With all great gatherings, you must have dessert too! I had those delicious Berry Hibiscus Glazed Shortbread Cookies, sweet scones and a cheesecake topped with a fresh strawberry sauce. I was so happy that my Lipton tea infused cookies were such a huge hit with the family! Everything from the table to the teas to the food and conversation, it was a great brunch!
Before I get to the recipe I do want to give you some tricks to make brunch really easy on you so that you too can enjoy the party! Prep, prep, prep my friends!! For example, make the Unsweetened Irresistible Lady Lipton Iced Tea the day before. Here how:
- Bring 4 cups of water up to a boil. Add in 4-5 tea Irresistible Lady Lipton Tea Bags and let it steep for about 4 minutes. Remove the tea bags and stir in 12 cups of cold water. Add in some lemon slices and refrigerate overnight.

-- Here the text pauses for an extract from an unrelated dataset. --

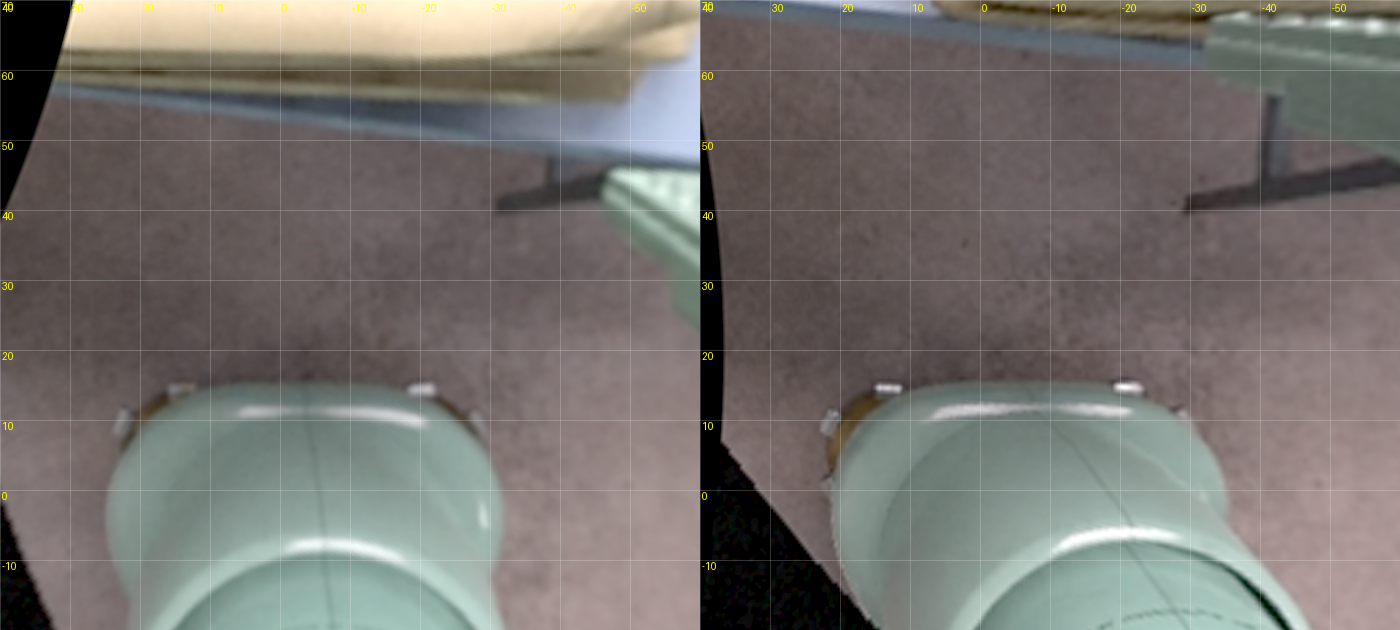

The cookies can be made the day ahead too! Bake, cool, drizzle, refrigerate to harden the glaze then package in an airtight container. Before serving sprinkle with powdered sugar. For the sandwiches, go ahead and bake the crescents, cool and place in a zip locked bag. If making the blt sandwiches you can cook the bacon ahead and simply warm before assembling as well as slice the tomatoes the day before too! The more you can get done ahead of time the easier it is to assemble everything the day of.
- makes 20 cookies
- 1 1/2 cups flour
- 3/4 cups powdered sugar
- 1 stick unsalted butter, cold and cut into small pieces
- a pinch of salt
- 1 egg, lightly beaten
- For the Glaze:
- 1/2 cup water
- 1 Lipton Berry Hibiscus tea bag
- 3/4 cup powdered sugar
- Preheat your oven to 375 degrees.
- With the dough blade in a food processor add the flour, powdered sugar and salt. Pulse a few times to combine.
- Add the diced butter and mix just until the dough resembles a course meal.

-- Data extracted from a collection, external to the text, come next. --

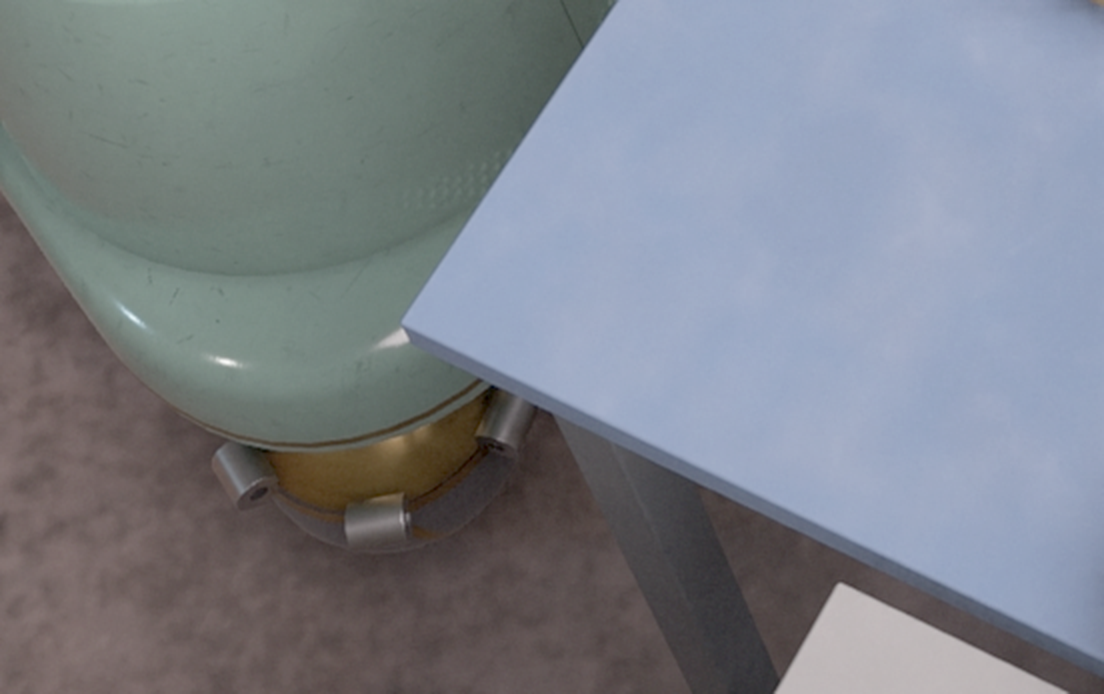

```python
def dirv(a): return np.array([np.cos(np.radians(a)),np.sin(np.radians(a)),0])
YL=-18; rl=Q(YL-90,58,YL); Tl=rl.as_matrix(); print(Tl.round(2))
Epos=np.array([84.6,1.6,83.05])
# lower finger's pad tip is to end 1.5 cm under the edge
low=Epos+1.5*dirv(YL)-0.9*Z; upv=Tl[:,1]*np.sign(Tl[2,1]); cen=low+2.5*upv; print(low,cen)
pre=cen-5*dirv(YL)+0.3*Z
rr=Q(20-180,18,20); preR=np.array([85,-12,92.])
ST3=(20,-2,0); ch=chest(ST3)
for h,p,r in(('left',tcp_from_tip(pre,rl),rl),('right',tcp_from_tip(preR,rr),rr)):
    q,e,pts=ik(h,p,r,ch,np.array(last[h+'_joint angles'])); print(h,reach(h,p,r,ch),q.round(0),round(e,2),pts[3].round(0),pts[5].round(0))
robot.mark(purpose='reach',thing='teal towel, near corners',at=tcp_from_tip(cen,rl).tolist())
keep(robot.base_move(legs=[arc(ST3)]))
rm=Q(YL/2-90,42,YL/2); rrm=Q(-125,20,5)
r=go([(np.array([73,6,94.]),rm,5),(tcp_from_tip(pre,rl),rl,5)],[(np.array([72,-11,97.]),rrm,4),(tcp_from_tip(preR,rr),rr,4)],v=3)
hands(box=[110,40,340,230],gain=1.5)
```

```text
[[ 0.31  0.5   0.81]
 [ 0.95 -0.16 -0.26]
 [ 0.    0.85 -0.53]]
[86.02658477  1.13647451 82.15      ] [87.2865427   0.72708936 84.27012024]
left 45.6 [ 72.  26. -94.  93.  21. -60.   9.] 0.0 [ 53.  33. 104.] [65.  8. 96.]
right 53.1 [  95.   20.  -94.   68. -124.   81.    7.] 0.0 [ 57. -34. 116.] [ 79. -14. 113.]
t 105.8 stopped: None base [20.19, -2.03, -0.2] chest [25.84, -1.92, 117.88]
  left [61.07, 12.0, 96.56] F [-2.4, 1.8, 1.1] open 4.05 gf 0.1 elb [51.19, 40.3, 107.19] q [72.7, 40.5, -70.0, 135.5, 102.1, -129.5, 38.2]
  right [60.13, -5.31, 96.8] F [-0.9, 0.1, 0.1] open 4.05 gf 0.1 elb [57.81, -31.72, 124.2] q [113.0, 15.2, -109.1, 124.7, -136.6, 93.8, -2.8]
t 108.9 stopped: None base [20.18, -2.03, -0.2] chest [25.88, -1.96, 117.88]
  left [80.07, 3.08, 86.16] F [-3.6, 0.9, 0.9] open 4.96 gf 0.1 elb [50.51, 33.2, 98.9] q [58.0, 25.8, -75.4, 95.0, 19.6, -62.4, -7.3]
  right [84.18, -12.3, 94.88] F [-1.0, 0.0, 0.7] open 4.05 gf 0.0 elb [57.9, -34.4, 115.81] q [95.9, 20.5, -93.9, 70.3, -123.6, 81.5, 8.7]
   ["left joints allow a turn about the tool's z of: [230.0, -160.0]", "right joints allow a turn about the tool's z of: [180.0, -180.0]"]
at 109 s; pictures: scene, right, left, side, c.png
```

- Add in the egg and pulse until the dough just comes together, allow a little of the dry mix to remain, ensuring you don’t over mix.
- Place the dough onto a lightly floured surface and gently knead the dough until combined.
- Roll the dough into a log, a couple inches high. Wrap in a piece of plastic wrap and place in the freezer for about 15 minutes.
- Once the dough is slightly hardened slice into approx 1/4- 1/2 inch rounds.
- Place on a lined baking sheet and bake for approx 12 minutes or until the bottoms and outermost edges are very lightly browned. Cool on a cooling rack with parchment under the rack.
- For the glaze, bring 1/2 cup water to a boil. Add in the tea bag and steep for 4-5 minutes {you want a nice concentrated flavor}. Whisk together 3/4 cup powdered sugar and between 4 1/2 and 4 3/4 tsp of the tea until smooth.
- Drizzle the glaze over the cooled cookies and refrigerate just until the glaze is hardened. Sprinkle powdered sugar over top before serving.
I was selected for this opportunity as a member of Clever Girls and the content and opinions expressed here are all my own.